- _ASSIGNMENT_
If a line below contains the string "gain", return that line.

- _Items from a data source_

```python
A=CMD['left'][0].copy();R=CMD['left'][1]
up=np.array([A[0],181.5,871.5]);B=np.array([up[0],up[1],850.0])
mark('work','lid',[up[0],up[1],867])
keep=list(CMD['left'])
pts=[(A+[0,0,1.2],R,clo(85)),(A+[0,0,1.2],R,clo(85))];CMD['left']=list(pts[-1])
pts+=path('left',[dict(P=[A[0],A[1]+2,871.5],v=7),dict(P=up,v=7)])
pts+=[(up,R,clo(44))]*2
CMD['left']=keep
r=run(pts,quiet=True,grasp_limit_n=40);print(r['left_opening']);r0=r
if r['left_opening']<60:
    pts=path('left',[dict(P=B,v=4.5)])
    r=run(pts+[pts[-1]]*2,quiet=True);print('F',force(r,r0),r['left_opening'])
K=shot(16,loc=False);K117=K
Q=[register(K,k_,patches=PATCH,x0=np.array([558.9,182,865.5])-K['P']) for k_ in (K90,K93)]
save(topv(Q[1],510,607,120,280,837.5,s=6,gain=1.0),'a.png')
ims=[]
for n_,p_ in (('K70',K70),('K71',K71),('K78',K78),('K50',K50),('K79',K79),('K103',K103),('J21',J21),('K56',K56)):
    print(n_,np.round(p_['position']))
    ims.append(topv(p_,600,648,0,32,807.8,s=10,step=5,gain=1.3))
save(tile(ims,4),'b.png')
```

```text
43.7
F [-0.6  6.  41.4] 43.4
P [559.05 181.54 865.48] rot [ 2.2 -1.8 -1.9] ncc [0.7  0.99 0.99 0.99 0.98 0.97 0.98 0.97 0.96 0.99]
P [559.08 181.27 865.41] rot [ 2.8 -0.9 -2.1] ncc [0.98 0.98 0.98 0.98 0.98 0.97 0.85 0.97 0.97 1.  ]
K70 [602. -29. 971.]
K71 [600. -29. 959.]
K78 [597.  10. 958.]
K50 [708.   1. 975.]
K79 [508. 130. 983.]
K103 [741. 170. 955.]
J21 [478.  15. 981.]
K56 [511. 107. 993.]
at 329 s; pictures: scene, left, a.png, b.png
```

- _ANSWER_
save(topv(Q[1],510,607,120,280,837.5,s=6,gain=1.0),'a.png')
    ims.append(topv(p_,600,648,0,32,807.8,s=10,step=5,gain=1.3))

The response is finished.